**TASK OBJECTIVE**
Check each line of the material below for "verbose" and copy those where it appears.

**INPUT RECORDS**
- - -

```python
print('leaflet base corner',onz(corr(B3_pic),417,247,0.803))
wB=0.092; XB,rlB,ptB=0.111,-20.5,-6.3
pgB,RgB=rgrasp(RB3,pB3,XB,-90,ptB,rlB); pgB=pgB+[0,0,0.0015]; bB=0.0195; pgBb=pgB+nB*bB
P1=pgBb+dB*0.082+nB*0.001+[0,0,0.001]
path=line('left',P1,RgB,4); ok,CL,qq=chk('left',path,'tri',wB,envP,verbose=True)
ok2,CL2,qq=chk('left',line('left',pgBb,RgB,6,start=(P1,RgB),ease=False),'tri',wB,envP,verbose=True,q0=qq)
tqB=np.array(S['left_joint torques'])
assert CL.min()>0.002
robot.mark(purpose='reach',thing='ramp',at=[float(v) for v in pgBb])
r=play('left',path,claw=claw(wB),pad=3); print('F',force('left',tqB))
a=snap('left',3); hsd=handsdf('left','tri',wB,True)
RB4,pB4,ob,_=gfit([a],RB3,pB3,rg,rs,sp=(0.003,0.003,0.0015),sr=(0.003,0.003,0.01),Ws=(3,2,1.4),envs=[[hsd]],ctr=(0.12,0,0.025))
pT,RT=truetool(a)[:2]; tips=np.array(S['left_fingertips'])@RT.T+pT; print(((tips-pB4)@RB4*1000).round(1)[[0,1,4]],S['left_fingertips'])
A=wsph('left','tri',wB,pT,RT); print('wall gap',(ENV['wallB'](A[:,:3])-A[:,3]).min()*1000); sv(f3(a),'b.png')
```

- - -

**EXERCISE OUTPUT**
path=line('left',P1,RgB,4); ok,CL,qq=chk('left',path,'tri',wB,envP,verbose=True)
ok2,CL2,qq=chk('left',line('left',pgBb,RgB,6,start=(P1,RgB),ease=False),'tri',wB,envP,verbose=True,q0=qq)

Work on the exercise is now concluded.